ELLE. – Pouvez-vous nous parler du programme que vous avez créé pour accompagner les personnes comme vous ? Et quelle méthode appliquez-vous pour aider ces personnes ?

S.F. – « HPI, TSA : mode d’emploi » est une formation en communication relationnelle. Je l’ai pensé afin de mieux connaître et reconnaître ses particularités et comprendre ses ressentis. Je travaille sur un schéma aller-retour, en prouvant à l’autiste que ce qu’il vient de faire à autrui, il n’aimerait pas qu’on lui fasse. La première question à poser est : « est-ce que je respecte l’autre comme j’aimerais qu’il me respecte ? ». Rien que ça permet de prendre de la distance. Il est important de former les autistes, mais aussi les parents et l’entourage.
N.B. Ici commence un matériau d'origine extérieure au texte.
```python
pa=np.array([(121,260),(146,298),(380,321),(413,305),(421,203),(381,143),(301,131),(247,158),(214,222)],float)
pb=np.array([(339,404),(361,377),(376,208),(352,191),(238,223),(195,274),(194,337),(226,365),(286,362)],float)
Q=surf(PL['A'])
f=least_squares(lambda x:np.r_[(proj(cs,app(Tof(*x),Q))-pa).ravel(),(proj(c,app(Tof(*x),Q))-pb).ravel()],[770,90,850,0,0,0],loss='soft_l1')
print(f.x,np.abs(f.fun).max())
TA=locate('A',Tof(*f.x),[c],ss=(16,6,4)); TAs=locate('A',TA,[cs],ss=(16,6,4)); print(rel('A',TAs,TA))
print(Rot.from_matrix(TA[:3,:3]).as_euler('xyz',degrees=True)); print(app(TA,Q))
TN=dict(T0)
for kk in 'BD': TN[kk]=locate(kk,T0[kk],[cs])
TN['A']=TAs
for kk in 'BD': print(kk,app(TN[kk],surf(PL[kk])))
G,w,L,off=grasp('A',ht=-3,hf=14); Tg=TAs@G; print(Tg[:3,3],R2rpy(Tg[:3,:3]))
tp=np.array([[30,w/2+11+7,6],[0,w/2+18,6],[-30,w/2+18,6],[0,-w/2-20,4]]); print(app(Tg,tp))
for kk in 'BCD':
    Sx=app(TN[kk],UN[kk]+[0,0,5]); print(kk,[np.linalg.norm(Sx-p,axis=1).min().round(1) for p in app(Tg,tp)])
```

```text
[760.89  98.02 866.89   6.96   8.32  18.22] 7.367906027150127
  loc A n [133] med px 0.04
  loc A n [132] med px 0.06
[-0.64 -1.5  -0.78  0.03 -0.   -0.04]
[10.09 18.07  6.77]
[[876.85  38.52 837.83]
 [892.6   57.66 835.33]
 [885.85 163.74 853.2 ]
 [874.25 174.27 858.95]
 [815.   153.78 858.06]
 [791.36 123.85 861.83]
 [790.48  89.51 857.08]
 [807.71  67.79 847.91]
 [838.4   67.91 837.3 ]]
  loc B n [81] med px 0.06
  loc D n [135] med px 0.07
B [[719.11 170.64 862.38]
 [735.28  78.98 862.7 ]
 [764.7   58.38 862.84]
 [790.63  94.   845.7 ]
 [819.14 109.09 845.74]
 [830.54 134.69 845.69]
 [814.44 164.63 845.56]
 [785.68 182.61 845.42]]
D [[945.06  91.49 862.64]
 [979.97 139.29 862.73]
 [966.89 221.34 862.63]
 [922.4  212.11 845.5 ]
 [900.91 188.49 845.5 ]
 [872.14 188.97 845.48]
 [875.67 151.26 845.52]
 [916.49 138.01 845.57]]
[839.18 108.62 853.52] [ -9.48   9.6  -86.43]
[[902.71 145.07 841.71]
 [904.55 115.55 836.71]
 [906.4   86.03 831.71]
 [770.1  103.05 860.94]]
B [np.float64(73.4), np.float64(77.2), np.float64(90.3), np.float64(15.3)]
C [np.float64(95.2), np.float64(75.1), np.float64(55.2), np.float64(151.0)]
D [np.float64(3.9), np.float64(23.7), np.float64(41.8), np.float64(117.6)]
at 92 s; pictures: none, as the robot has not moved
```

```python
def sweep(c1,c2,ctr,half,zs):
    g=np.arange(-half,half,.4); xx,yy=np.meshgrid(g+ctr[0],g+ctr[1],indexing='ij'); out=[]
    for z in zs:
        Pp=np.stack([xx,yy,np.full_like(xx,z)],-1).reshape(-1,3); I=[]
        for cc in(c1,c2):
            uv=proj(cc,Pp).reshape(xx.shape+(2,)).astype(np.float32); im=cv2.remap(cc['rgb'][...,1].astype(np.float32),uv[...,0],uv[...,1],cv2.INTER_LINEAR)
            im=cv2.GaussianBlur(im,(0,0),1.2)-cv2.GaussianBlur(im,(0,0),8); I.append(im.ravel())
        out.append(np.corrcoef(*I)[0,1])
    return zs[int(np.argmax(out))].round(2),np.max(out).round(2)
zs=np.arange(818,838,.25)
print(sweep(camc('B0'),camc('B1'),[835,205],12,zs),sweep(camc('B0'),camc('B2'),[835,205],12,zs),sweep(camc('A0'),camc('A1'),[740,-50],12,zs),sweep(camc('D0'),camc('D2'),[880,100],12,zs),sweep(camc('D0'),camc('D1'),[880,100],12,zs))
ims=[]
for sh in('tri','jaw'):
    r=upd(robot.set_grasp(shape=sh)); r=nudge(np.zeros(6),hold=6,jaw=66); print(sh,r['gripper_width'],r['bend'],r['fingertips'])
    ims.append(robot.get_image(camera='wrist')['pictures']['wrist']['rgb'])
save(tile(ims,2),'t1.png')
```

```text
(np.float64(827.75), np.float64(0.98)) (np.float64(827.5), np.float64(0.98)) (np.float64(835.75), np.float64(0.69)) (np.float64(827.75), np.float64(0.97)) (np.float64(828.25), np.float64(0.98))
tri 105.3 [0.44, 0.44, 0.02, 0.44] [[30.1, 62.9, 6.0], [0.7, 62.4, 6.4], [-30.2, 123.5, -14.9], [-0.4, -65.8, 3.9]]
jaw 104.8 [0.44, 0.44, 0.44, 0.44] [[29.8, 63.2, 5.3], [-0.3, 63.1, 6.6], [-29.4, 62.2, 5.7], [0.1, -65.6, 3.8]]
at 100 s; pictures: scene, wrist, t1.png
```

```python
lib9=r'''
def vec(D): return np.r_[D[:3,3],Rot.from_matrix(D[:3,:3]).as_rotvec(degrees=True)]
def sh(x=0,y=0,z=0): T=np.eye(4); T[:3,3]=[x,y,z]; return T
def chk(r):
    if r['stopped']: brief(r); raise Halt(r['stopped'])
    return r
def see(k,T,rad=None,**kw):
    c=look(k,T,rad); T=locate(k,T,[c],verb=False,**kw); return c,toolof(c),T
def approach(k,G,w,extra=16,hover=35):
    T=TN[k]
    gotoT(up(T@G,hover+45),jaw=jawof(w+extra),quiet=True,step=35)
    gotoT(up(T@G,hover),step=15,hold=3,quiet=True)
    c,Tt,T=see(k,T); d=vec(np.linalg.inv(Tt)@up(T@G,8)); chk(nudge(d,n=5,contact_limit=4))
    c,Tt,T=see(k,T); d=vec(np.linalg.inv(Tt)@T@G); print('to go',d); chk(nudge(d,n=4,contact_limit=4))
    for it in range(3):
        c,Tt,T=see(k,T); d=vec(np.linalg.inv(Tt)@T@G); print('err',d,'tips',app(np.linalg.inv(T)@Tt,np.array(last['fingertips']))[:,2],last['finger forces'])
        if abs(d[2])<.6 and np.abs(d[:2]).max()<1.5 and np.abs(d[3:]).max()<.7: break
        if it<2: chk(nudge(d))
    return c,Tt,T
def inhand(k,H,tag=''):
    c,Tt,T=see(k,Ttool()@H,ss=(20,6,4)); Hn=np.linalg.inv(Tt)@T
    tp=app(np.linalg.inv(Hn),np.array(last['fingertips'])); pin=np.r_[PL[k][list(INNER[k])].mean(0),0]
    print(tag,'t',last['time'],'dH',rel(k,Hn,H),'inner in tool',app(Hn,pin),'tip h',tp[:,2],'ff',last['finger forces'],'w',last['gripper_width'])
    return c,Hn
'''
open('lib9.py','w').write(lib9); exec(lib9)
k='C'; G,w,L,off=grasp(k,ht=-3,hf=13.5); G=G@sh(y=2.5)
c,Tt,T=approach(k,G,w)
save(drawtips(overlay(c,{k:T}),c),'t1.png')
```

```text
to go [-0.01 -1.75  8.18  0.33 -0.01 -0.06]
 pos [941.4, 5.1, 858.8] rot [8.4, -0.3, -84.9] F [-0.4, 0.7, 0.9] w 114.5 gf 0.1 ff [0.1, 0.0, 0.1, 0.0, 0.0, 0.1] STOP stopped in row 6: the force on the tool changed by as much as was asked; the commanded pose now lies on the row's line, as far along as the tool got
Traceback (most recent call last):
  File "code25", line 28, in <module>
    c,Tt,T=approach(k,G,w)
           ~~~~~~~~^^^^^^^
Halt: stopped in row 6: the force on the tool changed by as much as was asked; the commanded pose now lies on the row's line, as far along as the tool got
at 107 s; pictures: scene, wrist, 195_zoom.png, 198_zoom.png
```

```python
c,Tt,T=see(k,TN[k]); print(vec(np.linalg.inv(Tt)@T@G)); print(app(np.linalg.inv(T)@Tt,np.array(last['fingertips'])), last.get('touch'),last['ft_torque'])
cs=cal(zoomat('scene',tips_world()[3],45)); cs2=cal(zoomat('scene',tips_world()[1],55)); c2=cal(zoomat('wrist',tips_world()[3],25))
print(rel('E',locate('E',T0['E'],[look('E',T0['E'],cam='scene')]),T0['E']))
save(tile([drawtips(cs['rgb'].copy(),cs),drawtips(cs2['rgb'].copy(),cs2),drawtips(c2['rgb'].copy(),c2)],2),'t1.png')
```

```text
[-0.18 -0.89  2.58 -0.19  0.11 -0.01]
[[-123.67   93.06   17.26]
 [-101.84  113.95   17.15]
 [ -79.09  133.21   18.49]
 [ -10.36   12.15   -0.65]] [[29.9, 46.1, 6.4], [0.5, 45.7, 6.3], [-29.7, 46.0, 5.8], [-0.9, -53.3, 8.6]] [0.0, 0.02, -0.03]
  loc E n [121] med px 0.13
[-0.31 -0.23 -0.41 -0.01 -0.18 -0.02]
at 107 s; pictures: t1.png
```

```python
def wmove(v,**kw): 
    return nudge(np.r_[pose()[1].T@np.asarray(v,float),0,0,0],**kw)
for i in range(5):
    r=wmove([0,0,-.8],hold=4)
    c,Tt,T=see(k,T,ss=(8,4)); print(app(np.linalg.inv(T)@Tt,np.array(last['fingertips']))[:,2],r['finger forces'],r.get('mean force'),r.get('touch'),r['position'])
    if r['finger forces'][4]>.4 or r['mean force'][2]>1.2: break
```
Selon les derniers chiffres, une personne sur 4 est porteuse d’autisme. C’est de l’ordre de la santé publique. Le monde est en train de devenir autiste. Les chercheurs travaillent malheureusement en priorité sur les autismes les plus défaillants. Parce que les familles sont troublées, et cela est légitime. Mais finalement le HPI/ TSA, on ne le traite pas, ou pas assez. Puisqu’on estime qu’il a des chances de s’en sortir grâce à sa double spécificité. Mais il ne faut pas perdre de vue, que la première cause de mortalité de toutes les personnes atteintes de TSA est le suicide. Le programme vise alors à accompagner les HPI/TSA qui sont écartés des priorités médicales. C’est pour cela que mon prochain objectif serait de faire reconnaître mon programme comme thérapie comportementale.

Le monde est en train de devenir autiste

ELLE. – En attendant, si on veut aller plus loin sur le sujet, qu’elles sont les ressources culturelles à disposition ?

S.F. – En 2003, le chercheur, généticien et biologiste à l’institut Pasteur, Thomas Bourgeron a prouvé pour la première fois en France que l’autisme est un problème d’architecture neuronale. Et non pas un problème d’éducation comme le croyait l’inconscient collectif. Je vous recommande grandement son livre « Des gènes, des synapses et des autismes », qui fait un bilan sur les immenses progrès scientifiques dans la connaissance de l’autisme, de ces dernières décennies.